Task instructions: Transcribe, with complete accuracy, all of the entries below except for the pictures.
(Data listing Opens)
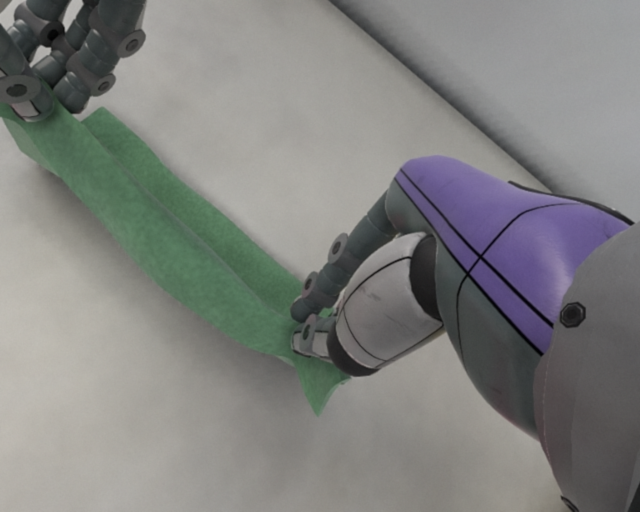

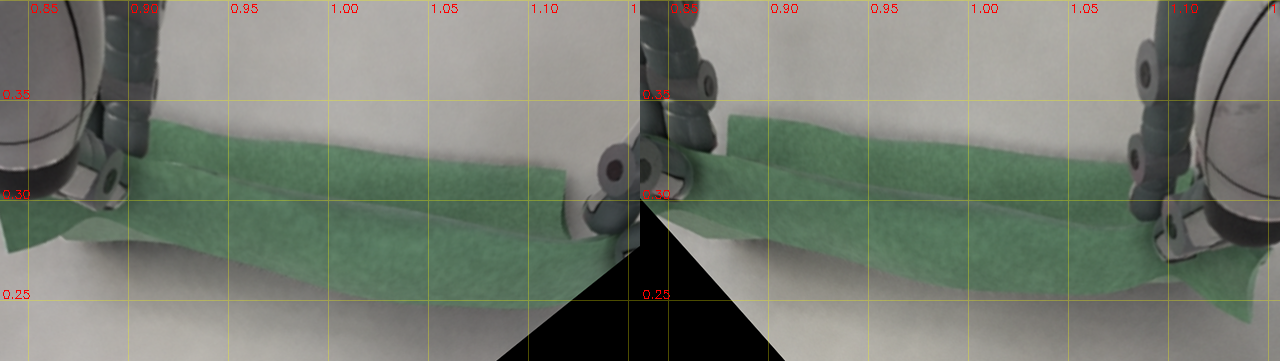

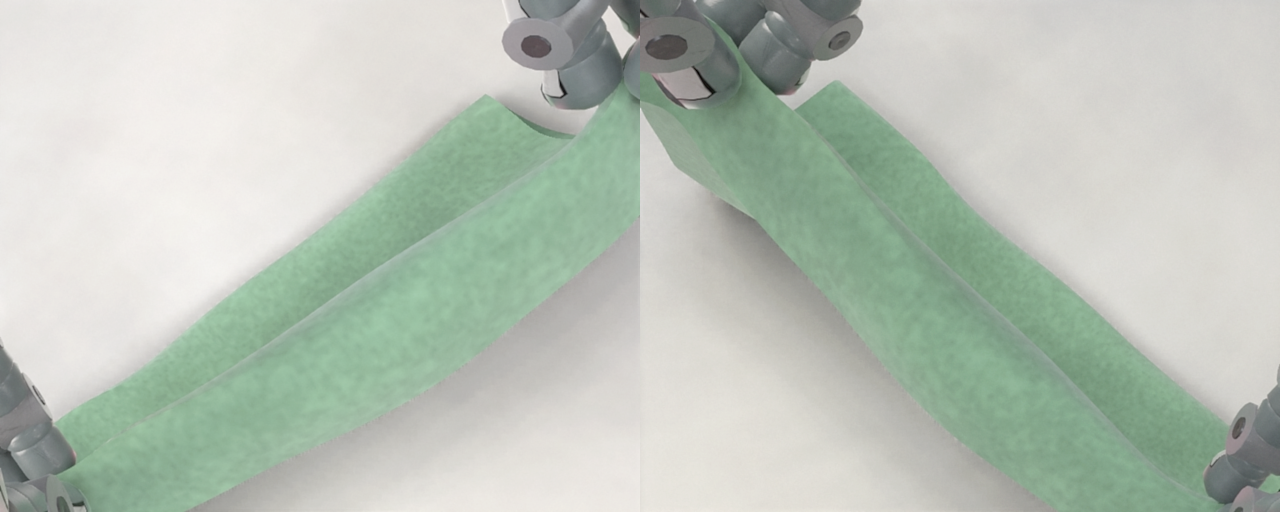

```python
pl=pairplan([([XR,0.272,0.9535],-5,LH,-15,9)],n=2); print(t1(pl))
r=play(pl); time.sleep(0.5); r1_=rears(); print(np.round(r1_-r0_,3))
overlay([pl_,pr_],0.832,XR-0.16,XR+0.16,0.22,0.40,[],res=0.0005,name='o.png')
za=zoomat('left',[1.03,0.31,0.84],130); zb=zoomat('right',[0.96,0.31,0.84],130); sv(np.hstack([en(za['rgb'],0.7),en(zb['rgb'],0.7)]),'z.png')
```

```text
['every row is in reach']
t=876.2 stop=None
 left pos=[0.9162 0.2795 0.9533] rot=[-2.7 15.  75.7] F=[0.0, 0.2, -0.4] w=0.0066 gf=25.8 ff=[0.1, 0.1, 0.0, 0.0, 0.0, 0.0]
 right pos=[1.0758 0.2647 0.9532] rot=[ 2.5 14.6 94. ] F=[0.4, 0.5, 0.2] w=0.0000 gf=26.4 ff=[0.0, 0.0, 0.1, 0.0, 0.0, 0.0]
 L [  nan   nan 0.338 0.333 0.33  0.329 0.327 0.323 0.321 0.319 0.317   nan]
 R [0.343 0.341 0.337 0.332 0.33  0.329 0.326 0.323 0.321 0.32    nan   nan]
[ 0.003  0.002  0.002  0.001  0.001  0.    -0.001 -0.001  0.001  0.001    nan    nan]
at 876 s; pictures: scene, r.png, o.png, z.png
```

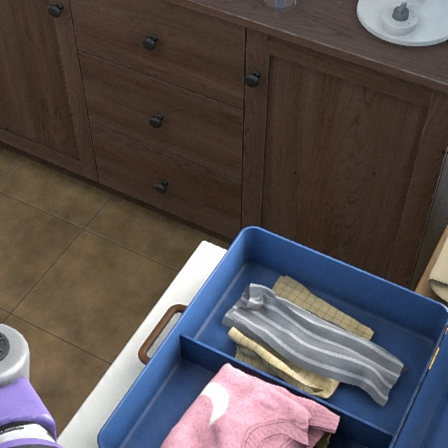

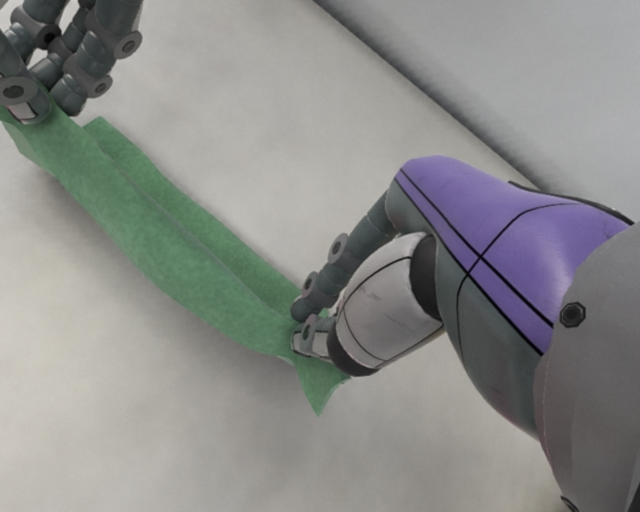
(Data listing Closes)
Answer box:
```python
pl=pairplan([([XR,0.272,0.9535],-5,LH,-15,9)],n=2); print(t1(pl))
r=play(pl); time.sleep(0.5); r1_=rears(); print(np.round(r1_-r0_,3))
overlay([pl_,pr_],0.832,XR-0.16,XR+0.16,0.22,0.40,[],res=0.0005,name='o.png')
za=zoomat('left',[1.03,0.31,0.84],130); zb=zoomat('right',[0.96,0.31,0.84],130); sv(np.hstack([en(za['rgb'],0.7),en(zb['rgb'],0.7)]),'z.png')
```

```text
['every row is in reach']
t=876.2 stop=None
 left pos=[0.9162 0.2795 0.9533] rot=[-2.7 15.  75.7] F=[0.0, 0.2, -0.4] w=0.0066 gf=25.8 ff=[0.1, 0.1, 0.0, 0.0, 0.0, 0.0]
 right pos=[1.0758 0.2647 0.9532] rot=[ 2.5 14.6 94. ] F=[0.4, 0.5, 0.2] w=0.0000 gf=26.4 ff=[0.0, 0.0, 0.1, 0.0, 0.0, 0.0]
 L [  nan   nan 0.338 0.333 0.33  0.329 0.327 0.323 0.321 0.319 0.317   nan]
 R [0.343 0.341 0.337 0.332 0.33  0.329 0.326 0.323 0.321 0.32    nan   nan]
[ 0.003  0.002  0.002  0.001  0.001  0.    -0.001 -0.001  0.001  0.001    nan    nan]
at 876 s; pictures: scene, r.png, o.png, z.png
```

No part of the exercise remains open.